玉姬听了雪花的话,眼里猛然闪过一道亮光,“你这话什么意思?”
雪花淡淡地道:“万丈悬崖未必是死路一条,绝处逢生、逢凶化吉之事时有发生,并不稀奇。”
“你是说……”
“我是说,元鹰未必死了,你却要死了。你死了,他活着,整日坐拥美女在怀,不知是否记得曾经有个女人为了他,宁愿去死。”雪花勾起唇角,徐缓地道。
“说吧,你有什么条件?”玉姬不是愚笨的人,立刻明白了雪花的意思。
但是,她心中已经被雪花勾起了念想,元鹰还没死的念头立刻紧紧地桎楛住了她。
生要见人,死要见尸,不见到尸体,怎么能说那个狂妄不羁、睥睨天下的男人已经死了?
她,玉姬,不相信!
玉姬的心里有了强烈的求生意识。
“解药!梨花身上所中之毒的解药!”雪花盯着玉姬地眼睛,直截了当地道:“只要你把解药给我,只要解了梨花身上的毒,我会想办法放你离开?”

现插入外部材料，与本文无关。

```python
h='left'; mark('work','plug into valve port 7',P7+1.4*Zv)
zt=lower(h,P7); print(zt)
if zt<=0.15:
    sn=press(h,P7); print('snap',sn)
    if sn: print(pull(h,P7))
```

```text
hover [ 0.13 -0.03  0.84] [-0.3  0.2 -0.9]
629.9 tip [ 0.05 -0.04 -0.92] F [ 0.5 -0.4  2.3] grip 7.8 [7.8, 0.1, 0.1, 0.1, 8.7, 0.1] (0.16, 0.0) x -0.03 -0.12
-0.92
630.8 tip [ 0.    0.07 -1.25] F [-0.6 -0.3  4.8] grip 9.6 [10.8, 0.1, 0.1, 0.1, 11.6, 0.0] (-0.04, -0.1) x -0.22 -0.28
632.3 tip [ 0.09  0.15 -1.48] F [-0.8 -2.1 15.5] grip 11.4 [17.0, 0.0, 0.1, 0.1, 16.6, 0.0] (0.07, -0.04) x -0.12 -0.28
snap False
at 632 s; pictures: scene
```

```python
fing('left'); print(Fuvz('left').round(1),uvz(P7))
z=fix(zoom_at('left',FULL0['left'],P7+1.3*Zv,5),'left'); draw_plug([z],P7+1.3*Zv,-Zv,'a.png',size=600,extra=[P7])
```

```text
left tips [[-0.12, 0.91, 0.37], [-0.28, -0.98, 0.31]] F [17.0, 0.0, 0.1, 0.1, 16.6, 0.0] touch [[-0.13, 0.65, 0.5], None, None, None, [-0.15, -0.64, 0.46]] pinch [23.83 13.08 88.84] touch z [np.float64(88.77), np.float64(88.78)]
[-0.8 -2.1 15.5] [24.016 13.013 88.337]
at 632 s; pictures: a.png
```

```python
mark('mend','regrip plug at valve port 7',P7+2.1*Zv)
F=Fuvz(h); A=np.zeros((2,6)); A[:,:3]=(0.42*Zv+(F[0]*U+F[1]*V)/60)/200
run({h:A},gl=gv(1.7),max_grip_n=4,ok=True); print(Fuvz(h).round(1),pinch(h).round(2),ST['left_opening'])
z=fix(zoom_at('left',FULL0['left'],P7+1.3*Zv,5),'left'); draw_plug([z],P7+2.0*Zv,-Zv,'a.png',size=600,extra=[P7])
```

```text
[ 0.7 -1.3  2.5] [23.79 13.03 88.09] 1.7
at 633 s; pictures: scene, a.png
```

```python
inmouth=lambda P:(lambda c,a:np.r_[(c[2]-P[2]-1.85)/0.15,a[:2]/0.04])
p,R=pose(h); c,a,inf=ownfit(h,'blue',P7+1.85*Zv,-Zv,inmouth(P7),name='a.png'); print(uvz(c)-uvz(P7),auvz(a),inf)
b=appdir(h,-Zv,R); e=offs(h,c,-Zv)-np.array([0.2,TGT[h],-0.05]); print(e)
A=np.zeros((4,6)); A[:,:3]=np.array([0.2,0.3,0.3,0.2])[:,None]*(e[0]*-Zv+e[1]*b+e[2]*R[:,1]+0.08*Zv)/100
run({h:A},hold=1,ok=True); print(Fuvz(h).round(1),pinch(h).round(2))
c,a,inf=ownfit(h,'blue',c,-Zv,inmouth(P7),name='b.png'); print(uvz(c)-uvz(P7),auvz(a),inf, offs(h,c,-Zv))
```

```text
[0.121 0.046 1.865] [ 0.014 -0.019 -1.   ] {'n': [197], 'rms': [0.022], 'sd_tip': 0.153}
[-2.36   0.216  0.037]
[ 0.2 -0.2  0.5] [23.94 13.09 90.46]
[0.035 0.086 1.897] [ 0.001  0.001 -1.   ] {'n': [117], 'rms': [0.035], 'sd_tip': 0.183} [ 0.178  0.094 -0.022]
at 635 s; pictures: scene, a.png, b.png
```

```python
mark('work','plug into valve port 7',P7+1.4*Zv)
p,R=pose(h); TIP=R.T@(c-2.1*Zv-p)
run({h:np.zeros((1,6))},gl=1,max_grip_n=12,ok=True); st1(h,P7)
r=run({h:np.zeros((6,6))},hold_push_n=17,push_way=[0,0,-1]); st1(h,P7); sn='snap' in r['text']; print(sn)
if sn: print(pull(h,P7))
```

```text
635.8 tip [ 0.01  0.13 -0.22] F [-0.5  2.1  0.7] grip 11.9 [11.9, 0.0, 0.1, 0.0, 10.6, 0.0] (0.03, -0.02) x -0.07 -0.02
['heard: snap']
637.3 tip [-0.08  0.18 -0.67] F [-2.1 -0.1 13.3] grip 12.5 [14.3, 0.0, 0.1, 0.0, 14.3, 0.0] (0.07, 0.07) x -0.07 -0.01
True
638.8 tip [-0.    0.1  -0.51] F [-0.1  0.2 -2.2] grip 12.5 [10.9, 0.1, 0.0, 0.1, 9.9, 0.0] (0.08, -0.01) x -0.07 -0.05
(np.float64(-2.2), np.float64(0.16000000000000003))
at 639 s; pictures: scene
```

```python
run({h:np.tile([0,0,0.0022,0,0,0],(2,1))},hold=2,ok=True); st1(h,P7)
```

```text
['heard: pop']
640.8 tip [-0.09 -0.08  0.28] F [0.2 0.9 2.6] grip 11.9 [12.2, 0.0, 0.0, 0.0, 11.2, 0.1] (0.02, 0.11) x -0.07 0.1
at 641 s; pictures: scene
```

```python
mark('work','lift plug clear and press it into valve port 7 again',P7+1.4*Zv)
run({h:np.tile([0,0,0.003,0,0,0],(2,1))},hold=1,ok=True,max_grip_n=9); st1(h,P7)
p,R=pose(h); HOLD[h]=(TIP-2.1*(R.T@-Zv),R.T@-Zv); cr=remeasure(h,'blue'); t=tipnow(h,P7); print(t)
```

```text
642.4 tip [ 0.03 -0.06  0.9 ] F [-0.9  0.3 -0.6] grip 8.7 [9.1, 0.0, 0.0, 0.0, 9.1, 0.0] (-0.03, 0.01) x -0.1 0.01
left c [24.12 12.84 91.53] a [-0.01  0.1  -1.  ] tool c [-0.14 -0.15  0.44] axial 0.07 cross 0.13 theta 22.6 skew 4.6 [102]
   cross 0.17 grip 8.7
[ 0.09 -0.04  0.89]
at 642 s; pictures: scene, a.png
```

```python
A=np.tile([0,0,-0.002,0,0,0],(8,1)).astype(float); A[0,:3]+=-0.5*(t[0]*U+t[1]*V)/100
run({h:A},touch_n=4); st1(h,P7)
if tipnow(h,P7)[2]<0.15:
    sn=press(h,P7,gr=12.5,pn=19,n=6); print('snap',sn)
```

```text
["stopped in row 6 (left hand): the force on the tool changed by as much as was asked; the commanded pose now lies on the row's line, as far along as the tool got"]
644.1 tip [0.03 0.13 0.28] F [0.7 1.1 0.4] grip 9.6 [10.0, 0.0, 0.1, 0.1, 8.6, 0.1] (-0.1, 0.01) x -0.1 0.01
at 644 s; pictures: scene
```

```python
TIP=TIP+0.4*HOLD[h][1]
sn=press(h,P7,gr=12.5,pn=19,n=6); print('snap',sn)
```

玉姬听了雪花的话,低头沉思,仿佛在考虑雪花说的话的可信度。
“我若是不给呢?”玉姬的眼中闪过一抹试探,“我怎么知道给了你解药后,你还会不会遵守承诺?”
“你有选择吗?”雪花冷冷地把玉姬曾经说她的话回赠了过去。
“我……”
雪花冷哼一声,打断了玉姬,“给我解药,你有逃脱的希望。不给我解药,我可以把你身上的毒药都在你身上试一遍,我自己找解药。”
“你……”玉姬咬牙怒目。
“我不介意多花点时间。”雪花嘴角一挑,摆出了一副无所谓的样子。
“好!但是我有一个条件。”玉姬一副豁出去的样子道。
“说!”雪花压抑着内心的激动,语气却不由地加重。
“我不想被关在这里,这里是军营,到处都是粗鄙的男人,万一对我不轨,我岂不是毫无反抗之力?”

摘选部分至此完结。